Do I root for the Bruins? Pop taught me the game watching them on ESPN at Uncle Joe's house.

The Bruins have defined me for a great portion of my life. Ray Bourque broke my heart just as he did the city of Bostons when he jumped ship and became a traitor. I often imagine I am the goalie that stopped that shot Bobby Orr gained infamy on.
But I still get goosebumps thinking of Pavel Bure streaking in on a defenseless goalie.

You are trying to buy my allegiance, God. I can see this with the wisdom you yourself have granted me. In other words I am not fooled. I see the conciliatory nature of your gift and I refuse to accept it. I choose here and now.

I stand behind the Bruins, God.

Do Your Worst.

Sunday, May 8, 2011

Favorite All Time Mom Moment

We all have one. For some it's getting that perfect present for Christmas. For others it's having your first really bad boo boo taken care of.
For me, it's art related. I'm certain this comes as little shock to anyone.
I was going to Sunset High School and my art teacher had picked me as the best artist of my school to join similar artists at a DISD sponsored Artist Guild thingy.
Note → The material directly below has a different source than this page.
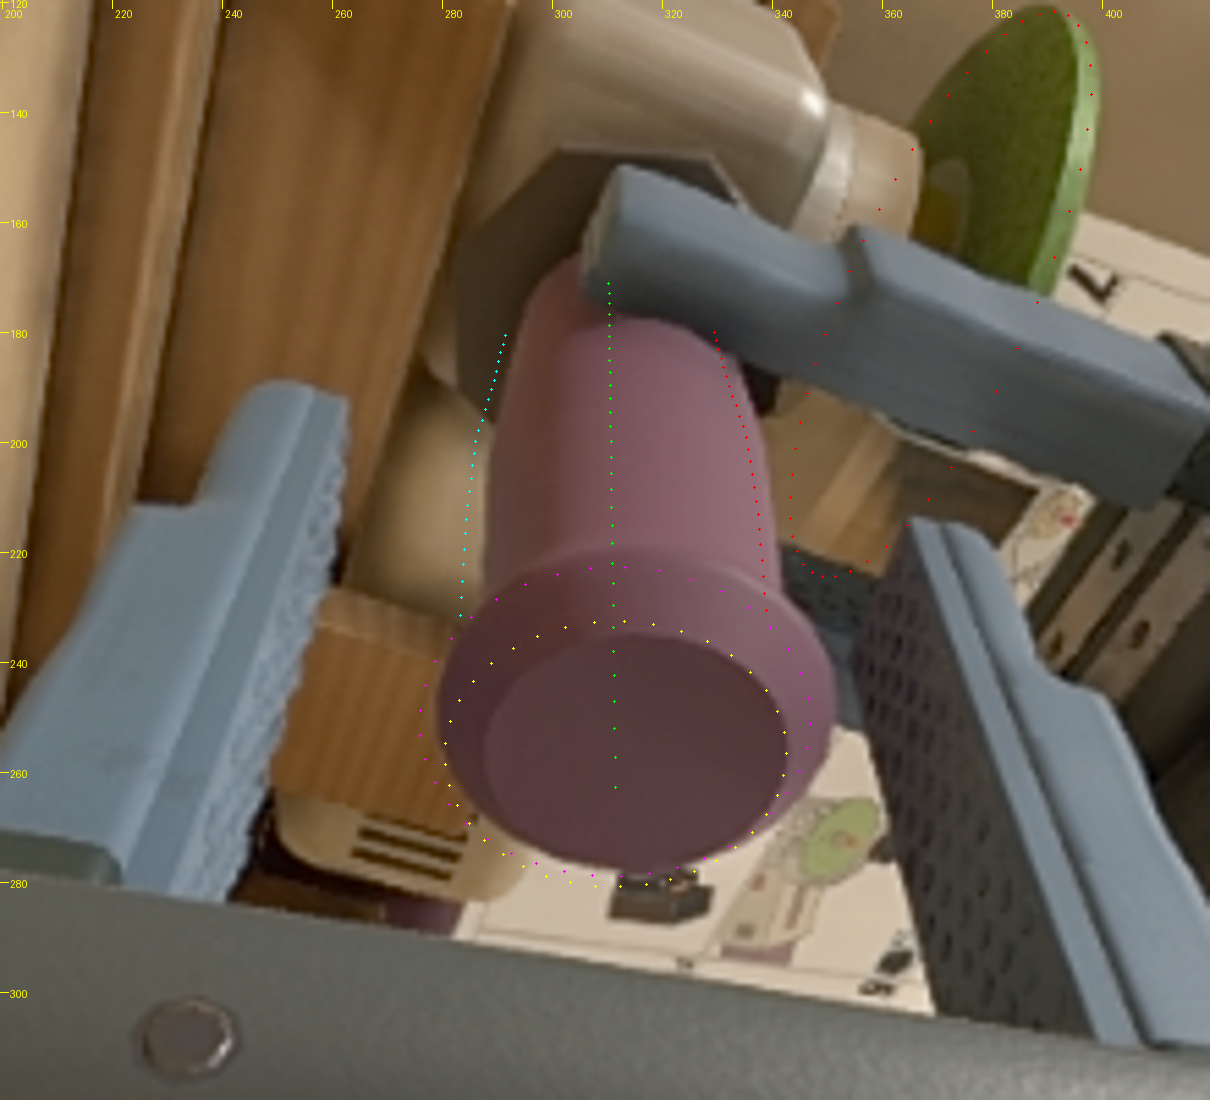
We met every wednesday at a park rec center and focused on ne aspect of art each time, broadening our scopes. It allowed us to meet like minded people and talk shop. I enjoyed the Hell out of it.

My Art Teacher (Mrs Woods) and I never saw eye to eye. Ever. To this DAY she is still the only art teacher to ever fail me. She saw me helping another student in class and hauled me to the hall for a 20 minute lecture on condecension. We just didn't like each other.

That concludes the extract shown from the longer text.